The following is from an email exchange with Natasha Rotondaro, a grade 12 student from Emily Carr Secondary School in Vaughn, Ontario
Natasha Rotondaro: What is your musical background?
David Maslanka: I began clarinet studies at age nine. As a high school student I took lessons at the New England Conservatory in Boston, MA, and played in the Greater Boston Youth Symphony Orchestra. I have a Bachelor of Music Education degree from the Oberlin College Conservatory of Music where I also began my studies in composition. My Masters and Doctorate are from Michigan State University in music theory and composition. I taught for twenty years in universities in New York State and New York City, and for the past 25-plus years I have been a freelance composer, living in Missoula, MT.
NR: What do you find to be the greatest challenge of your occupation?
DM: There are many high challenges in the composing life. Probably the greatest is having to start the composition of each new piece without any clear idea of what it is. I know , of course, that a piece might be for band, or for flute and piano, but there is no way to know why a piece has to be what it is until it begins to speak its own voice. So the challenge is the ability to listen for this unknown voice, and the patience to work until that voice is exactly right.
NR: What are the common character traits of those successful in your field?
DM: I would say good to excellent basic musical talents, and particularly an easy fluency with music notation. I don’t remember not being able to read music; it just seemed obvious to me. The central things, however, are a keen interest in musical sound for its own sake, the ability to focus sharply for extended periods, and most importantly tenacity – the capacity to keep coming back to the work regardless of how you feel.
NR: What influential figures have brought you to the success you have achieved today?
DM: The most important were my major teachers. My primary teacher in composition was Herbert Owen Reed at Michigan State University. He was my teacher and mentor for five years. I worked for him as a copyist before there were computers, and as an assistant for his performances. Other well-known people whom I did not know directly but whose lives and work served as models for me include Abraham Lincoln, Carl Jung, Martin Luther King, Jr., and composers such as Beethoven, Brahms, Stravinsky, Shostakovich, Bartok, among many others.
NR: Which of the pieces that you have composed is the most meaningful to you as an individual? Have you written any pieces specifically for someone else?
DM: Each piece has its important reasons for being. By categories the most important pieces to me are my symphonies, my concertos, and chamber music. But the single most important piece is probably my Mass. The central theme of the Mass is inner transformation, the movement from self-orientation to compassion. I think every person has a deep instinctive draw to this theme. I discovered the idea of the Mass in my 20s, and began to think about composing one. I realized very quickly that I had neither the life experience nor inner awareness necessary. It took me another 25 years before I felt ready. My Mass was composed between 1994 and 1996. It was the culmination of all my thinking and feeling to that point, and has been the foundation for all my composing since. That said, I am not a practicing Christian.
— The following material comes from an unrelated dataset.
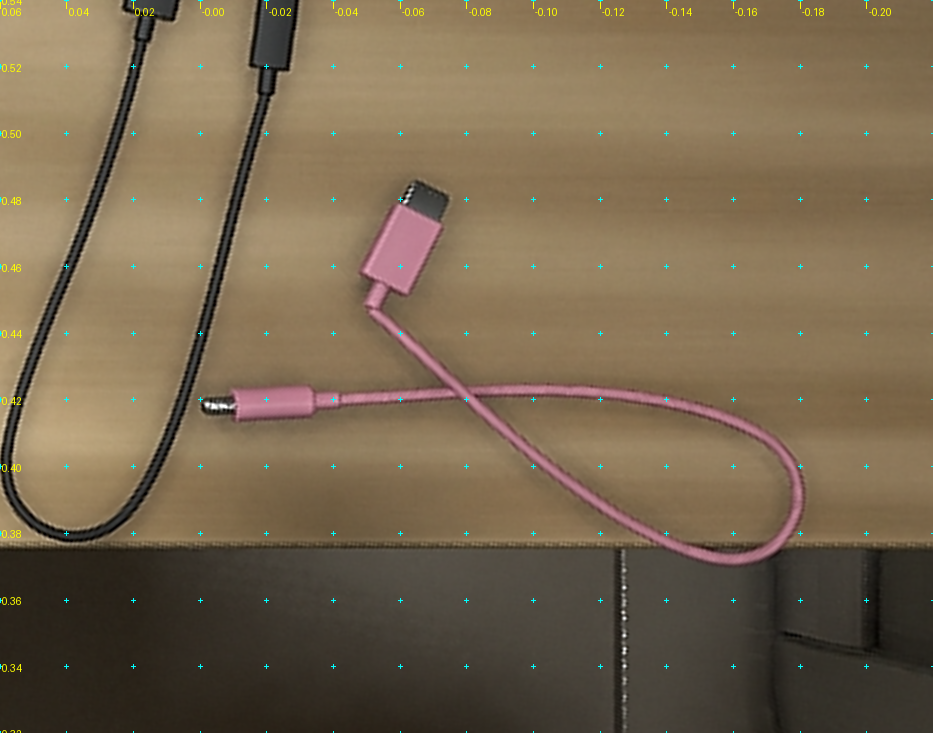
NR: What inspires you to write music?
DM: I can say that the need to compose is always with me. I can’t say that I am directly inspired by any one thing, that this idea/feeling/experience is the cause of this music. All of experience is the filter through which the impulse to compose makes its way. That impulse comes from a place well beyond my conscious mind. I think of it as universal mind. This is not something apart from us but the very core of who we are. I am moved to compose when people ask me for music. It is my work to find the flow from universal mind that meets the need of the people asking for music. I guess that that can be called inspiration.
NR: How have you developed your style of music throughout your years of writing?
DM: The development of style is a thing that proceeds entirely on its own. My job is not consciously to try to invent a unique personal style but simply to listen as closely as possible to what each moment of music wants to be. This constantly surprises me. The music becomes what *it* wants to be rather than what I think it should be. I find myself constantly being brought along into new ways of thinking and feeling. This is how style develops.
NR: What does music mean to you? Do you feel your music contributes to society and the world?
DM: I think you might already have some idea of what music means to me from what I have written above. Vibration is the core of everything, and musical vibration is the element that allows for transformation at every level of our being – spiritual, emotional, physical. My music has been an important focusing element for many, many people, especially young people, as they move through transformation points in their lives. I travel a lot and will often meet people who tell me that they played a piece of mine in school ten, twenty, or even thirty or more years ago. And they don’t remember the name of the piece, or very much about the actual music, but they profoundly remember the experience and the change that it brought. This is what I know my music contributes to society and to the world.